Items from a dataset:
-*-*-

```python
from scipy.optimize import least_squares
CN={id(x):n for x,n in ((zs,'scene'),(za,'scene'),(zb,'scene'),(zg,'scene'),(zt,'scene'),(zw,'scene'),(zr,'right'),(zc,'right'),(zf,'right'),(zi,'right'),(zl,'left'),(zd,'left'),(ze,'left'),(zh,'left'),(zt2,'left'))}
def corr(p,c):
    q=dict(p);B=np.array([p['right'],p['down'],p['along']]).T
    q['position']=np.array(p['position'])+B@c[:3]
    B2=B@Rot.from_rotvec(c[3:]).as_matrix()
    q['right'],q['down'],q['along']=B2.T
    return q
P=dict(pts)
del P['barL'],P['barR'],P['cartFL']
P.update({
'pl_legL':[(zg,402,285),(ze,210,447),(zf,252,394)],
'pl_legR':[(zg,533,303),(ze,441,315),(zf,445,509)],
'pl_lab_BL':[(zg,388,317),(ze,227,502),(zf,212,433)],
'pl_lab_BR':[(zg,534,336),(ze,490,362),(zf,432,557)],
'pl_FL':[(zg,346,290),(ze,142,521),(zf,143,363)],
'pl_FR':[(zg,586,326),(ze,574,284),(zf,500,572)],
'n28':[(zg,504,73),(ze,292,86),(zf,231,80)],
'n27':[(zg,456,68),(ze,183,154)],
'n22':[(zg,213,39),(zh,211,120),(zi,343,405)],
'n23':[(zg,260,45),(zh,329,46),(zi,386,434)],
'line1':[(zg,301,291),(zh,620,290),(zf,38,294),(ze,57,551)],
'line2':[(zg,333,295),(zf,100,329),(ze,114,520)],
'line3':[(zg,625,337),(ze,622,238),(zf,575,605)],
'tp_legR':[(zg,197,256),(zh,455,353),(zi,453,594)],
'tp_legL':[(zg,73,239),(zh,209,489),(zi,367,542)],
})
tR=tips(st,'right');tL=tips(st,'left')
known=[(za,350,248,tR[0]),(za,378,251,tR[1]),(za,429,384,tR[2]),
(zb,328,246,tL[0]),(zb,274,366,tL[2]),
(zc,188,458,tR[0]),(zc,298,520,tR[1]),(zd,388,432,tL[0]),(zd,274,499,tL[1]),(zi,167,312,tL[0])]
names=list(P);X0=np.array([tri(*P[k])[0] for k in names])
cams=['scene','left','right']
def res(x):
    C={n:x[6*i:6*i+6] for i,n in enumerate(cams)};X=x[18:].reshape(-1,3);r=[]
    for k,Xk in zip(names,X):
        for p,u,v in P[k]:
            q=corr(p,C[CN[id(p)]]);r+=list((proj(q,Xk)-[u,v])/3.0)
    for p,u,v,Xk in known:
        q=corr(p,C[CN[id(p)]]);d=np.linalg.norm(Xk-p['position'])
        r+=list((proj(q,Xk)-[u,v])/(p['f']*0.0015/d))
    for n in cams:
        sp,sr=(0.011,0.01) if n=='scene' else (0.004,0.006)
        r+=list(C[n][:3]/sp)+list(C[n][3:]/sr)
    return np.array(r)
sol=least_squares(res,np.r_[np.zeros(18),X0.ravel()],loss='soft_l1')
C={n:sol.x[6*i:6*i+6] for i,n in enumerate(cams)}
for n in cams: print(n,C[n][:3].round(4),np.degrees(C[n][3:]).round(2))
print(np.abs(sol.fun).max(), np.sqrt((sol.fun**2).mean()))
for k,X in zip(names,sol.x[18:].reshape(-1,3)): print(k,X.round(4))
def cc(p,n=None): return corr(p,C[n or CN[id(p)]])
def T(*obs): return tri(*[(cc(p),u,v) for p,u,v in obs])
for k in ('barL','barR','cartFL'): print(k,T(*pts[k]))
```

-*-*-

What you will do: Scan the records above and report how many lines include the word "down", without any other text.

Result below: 2